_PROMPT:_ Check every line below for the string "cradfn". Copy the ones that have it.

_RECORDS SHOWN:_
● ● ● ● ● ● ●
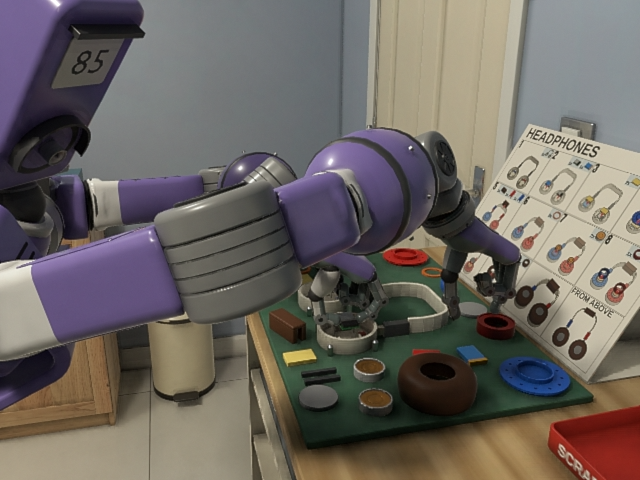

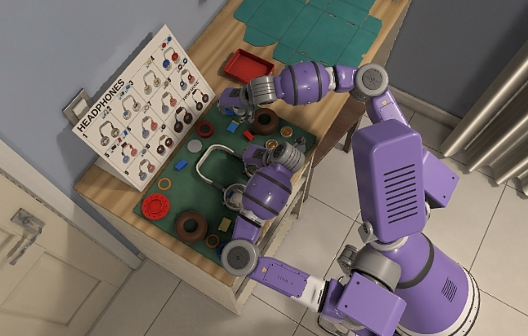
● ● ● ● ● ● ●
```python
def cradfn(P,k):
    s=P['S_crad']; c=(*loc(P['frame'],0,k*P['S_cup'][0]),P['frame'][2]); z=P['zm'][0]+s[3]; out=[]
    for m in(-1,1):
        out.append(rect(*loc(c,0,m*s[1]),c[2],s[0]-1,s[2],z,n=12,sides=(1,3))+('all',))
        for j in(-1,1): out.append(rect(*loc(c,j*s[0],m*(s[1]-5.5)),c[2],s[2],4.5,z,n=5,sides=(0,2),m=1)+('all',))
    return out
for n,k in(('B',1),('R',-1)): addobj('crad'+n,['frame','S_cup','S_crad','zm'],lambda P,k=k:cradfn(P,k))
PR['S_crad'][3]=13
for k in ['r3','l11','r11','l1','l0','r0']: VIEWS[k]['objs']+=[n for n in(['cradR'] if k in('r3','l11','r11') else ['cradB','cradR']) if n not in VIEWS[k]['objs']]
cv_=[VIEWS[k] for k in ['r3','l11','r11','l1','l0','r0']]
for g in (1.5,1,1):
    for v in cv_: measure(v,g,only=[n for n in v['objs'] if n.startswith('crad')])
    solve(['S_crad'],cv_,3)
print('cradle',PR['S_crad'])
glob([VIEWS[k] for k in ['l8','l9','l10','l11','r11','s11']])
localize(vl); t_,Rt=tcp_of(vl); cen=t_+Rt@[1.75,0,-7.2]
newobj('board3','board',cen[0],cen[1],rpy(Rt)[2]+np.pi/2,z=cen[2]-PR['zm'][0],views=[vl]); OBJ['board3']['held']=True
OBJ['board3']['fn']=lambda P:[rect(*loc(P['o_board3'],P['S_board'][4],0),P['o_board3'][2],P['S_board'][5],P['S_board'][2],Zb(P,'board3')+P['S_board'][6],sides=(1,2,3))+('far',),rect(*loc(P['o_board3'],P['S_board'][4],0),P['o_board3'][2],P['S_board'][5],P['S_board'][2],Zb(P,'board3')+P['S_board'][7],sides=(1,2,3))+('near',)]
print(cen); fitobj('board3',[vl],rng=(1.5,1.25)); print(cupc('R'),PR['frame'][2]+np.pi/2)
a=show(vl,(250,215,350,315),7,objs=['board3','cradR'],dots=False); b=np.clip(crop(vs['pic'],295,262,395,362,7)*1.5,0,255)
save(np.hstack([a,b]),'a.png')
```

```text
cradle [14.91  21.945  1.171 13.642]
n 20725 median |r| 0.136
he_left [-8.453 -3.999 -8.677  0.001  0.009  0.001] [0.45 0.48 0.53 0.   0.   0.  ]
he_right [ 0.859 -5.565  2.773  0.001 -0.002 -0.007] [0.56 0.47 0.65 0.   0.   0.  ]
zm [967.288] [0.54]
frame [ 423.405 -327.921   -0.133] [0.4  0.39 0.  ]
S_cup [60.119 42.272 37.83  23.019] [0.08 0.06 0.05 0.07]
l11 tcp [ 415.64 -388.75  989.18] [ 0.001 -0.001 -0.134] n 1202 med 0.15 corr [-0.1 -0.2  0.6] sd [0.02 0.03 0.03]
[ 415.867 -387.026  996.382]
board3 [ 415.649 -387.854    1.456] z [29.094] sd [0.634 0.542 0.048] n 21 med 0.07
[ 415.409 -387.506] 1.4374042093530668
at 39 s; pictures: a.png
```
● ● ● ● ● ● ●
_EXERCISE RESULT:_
def cradfn(P,k):
for n,k in(('B',1),('R',-1)): addobj('crad'+n,['frame','S_cup','S_crad','zm'],lambda P,k=k:cradfn(P,k))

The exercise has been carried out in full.